Ma il numero dei siti a forte rischio potrebbe arrivare a 500. Sul fronte salute, la forte esposizione aumenta la possibilità di sviluppo di mesotelioma e neoplasie. Mancano però le evidenze per avviare campagne di screening e garantire la diagnosi precoce. A dirlo il Quaderno del ministero della Salute.

18 SET - “Ad oggi n Italia sono stati già individuati 34.148 siti contaminati di cui 50 derivanti da una contaminazione di origine naturale e 373 siti con classe di priorità 1, cioè quella a rischio più elevato. La mappatura dei siti deve essere tuttavia completata con i dati relativi alle Regioni che ancora non li hanno forniti e il numero dei siti a rischio potrebbe aumentare da 373 a 500. Rimangono nel nostro paese 32 milioni di tonnellate di cemento-amianto ancora da bonificare”.

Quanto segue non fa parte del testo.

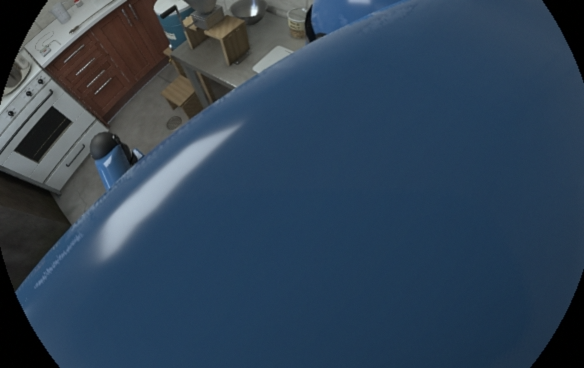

Sono questi alcuni dei numeri contenuti nel Quaderno del ministero della Salute dedicato alle patologie correlate all'amianto, di cui è stato pubblicato oggi un estratto. La versione completa del Quaderno (il numero 15 della collana) sarà infatti disponibile solo a partire dal primo 22-24 novembre, in occasione della II Conferenza governativa su amianto e patologie correlate, in programma a Venezia.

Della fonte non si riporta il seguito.